Le BFI-10-fr (Courtois et al., 2020) est une version courte du BFI-fr (Plaisant et al., 2010). La version française a été traduite et validée sur base de la version originale (John et al., 1991). Le questionnaire mesure cinq dimensions de personnalité : O (Ouverture, Originalité, Ouverture d’esprit), C (Conscience, Contrôle, Contrainte), E (Extraversion, Énergie, Enthousiasme), A (Agréabilité, Altruisme, Affection) et N (Émotions Négatives, Névrosisme, Nervosité). Le BFI-10 comporte dix items, côtés sur une échelle de Likert en cinq points, allant de Désapprouve fortement (1) à Approuve fortement (5). Certains des items sont inversés (items 1, 2, 4, 8 et 10).

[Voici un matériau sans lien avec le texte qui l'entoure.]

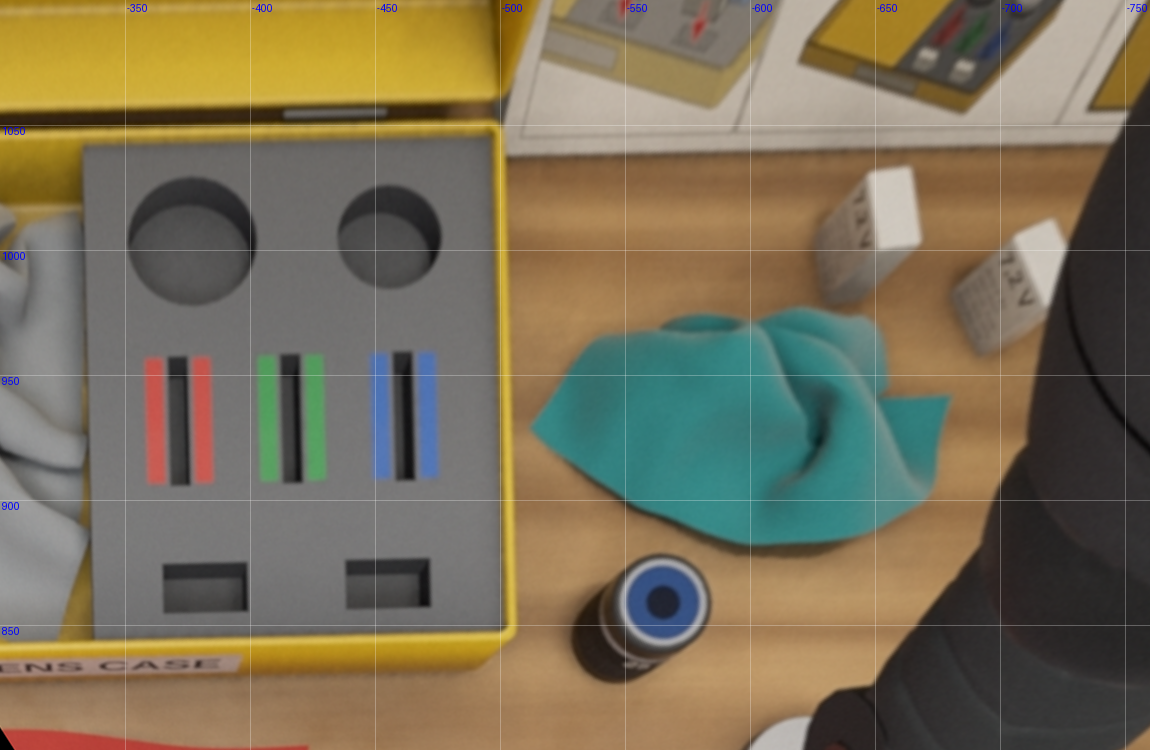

Lors de la cotation il convient de les inverser de telle sorte que 1 = 5, 2 = 4, 3 = 3, 4 = 2 et 5 = 1. Les notes respectives aux cinq dimensions sont additionnées dans le but d’obtenir un score total à chacune d’entre elles. Plus le score est élevé à chaque dimension, plus la personne évaluée présente des traits de personnalité relatifs à celle-ci. Selon plusieurs auteurs (Balgiu, 2018 ; Courtois et al., 2020 ; Rammstedt et al., 2013 ; Rammstedt & John, 2007), le BFI-10-fr a démontré une fiabilité et une validité satisfaisante.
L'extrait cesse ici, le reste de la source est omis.